Saturday, January 7, 2012

I Am Eora

Wesley Enoch is a busy chap.  Taking the time to chat from Sydney Airport before heading back home to Brisbane, the first Indigenous Artistic Director of the Queensland Theatre Company has spent his morning in meetings, finalising the creative details of I Am Eora, the musical show that has bubbled away at the back of his mind for the last four years, set to premiere at the upcoming Sydney Festival.

I Am Eora seems set to extend what is seen to be possible in Indigenous theatre, incorporating music (including that of desert balladeer Frank Yamma, jazz singer Wilma Reading and hip-hop poet Radical Son), performance and large-scale projections to suggest a story without relying too much on overt narrative.  Enoch, who contributed to the opening ceremony of the 2006 Commonwealth Games, describes it as being “like an opening ceremony to a big athletics event”, which although celebratory looks “at the underbelly of things, trying to tell another kind of story, not just the obvious stuff.”

Taking as its point of departure the biographies of three historical figures, Barangaroo, Pemulwuy and Bennelong, the show promises to use their stories to explore the predominant responses of Indigenous people to contact with Australia's colonizers: hostile resistance, a quiet refusal to conform as well as active assistance.  “The dominant narrative is that Aboriginal people just rolled over and let it happen,” says Enoch, “but Pemulwuy resisted and there's been a huge resistance in this country since the very beginning...  What the[se] figures represent is still manifesting today, the warrior, the nurturer and the interpreter.  Many Indigenous Australians experience those three spirits, those archetypes, really in who we are in this country today.”

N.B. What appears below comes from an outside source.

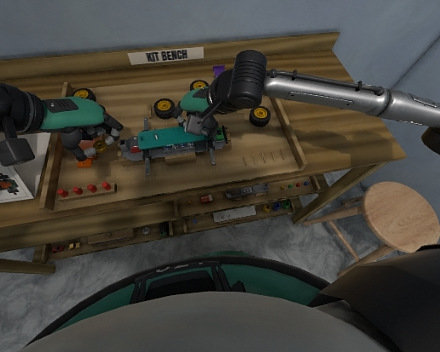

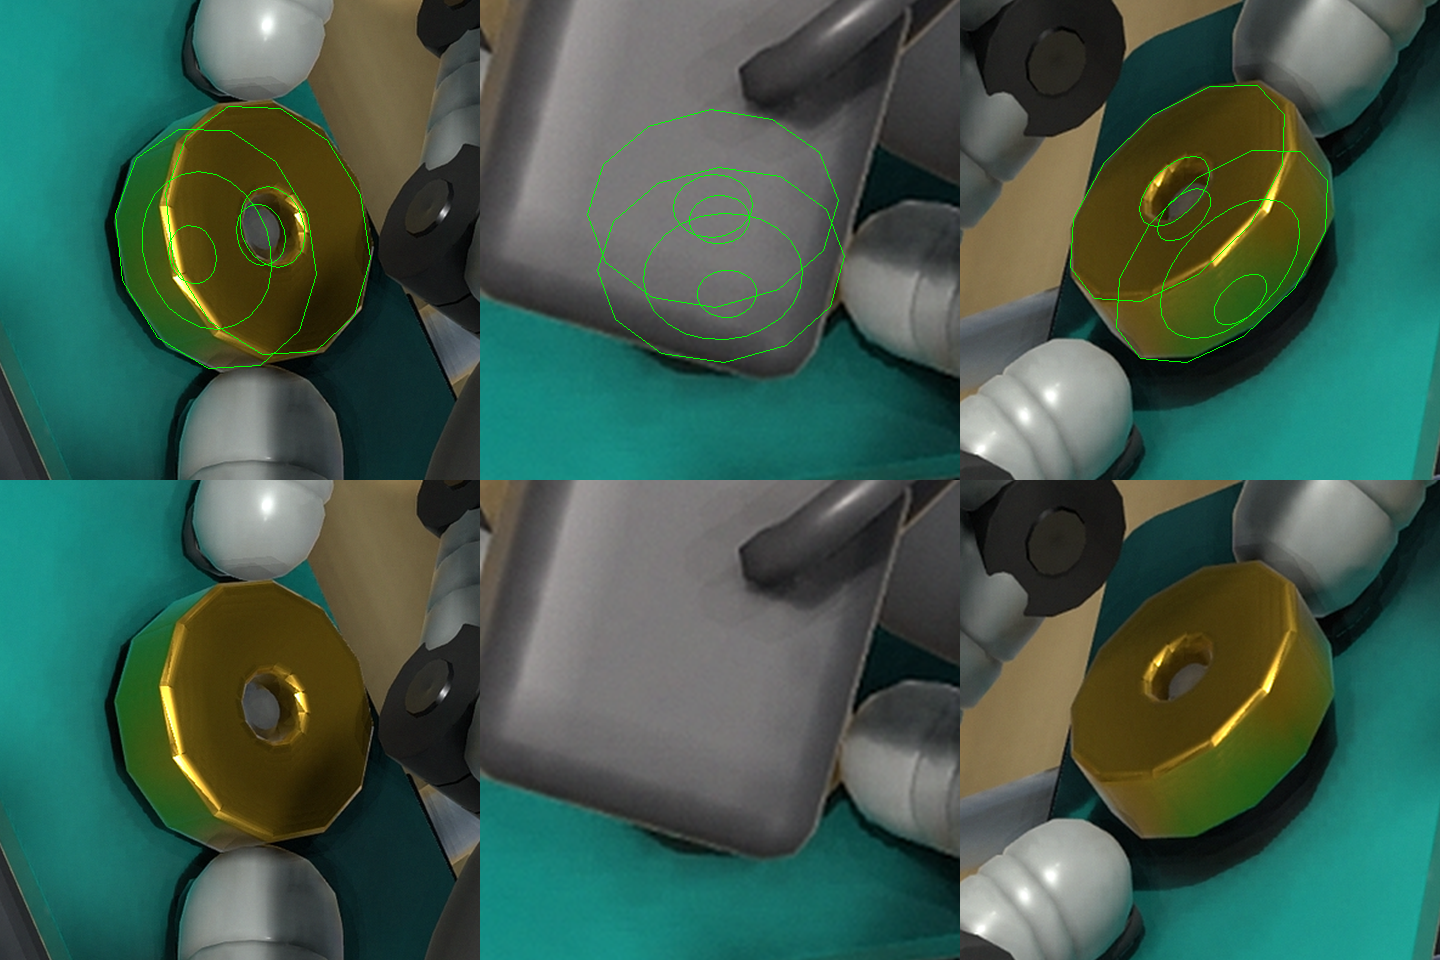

Although speaking passionately of the ongoing continuities with the deep historical past, Enoch is quick to argue that Indigenous culture is not static but is dynamic and constantly evolving.  “The people who have a vested interest in creating an image of Aboriginal culture as static or authentic thing from hundreds of years ago are people who cannot deal with the fluidity of even the Multicultural Australia... in a pluralist society like Australia, we deserve and should have a pluralist perspective on what Aboriginality is.”

With the show's title, Enoch, who confesses to having a 'tortured relationship' with Sydney, has sought to excavate the meaning of the name traditionally given to the peoples around Sydney Harbour ('Eora' translates as 'people of this place') has traditionally referred to the Indigenous peoples of Sydney Harbour, interrogating what it may mean to say 'I Am Eora' in 2011.

“I think it's actually the people who live in Sydney who are the Eora,” says Enoch.  “That's contentious ... The proposition I'm trying to put forward is that this country can only go forward when we can all say, I am a person of this place, I belong here ... I'll get some flack for it, but I love the idea of art being a little bit contentious … There are lots of different ways of being here and ultimately to be true to an Aboriginal spirit of being of a place, people must feel ownership for a place, care for it, feel responsibility for it as well.”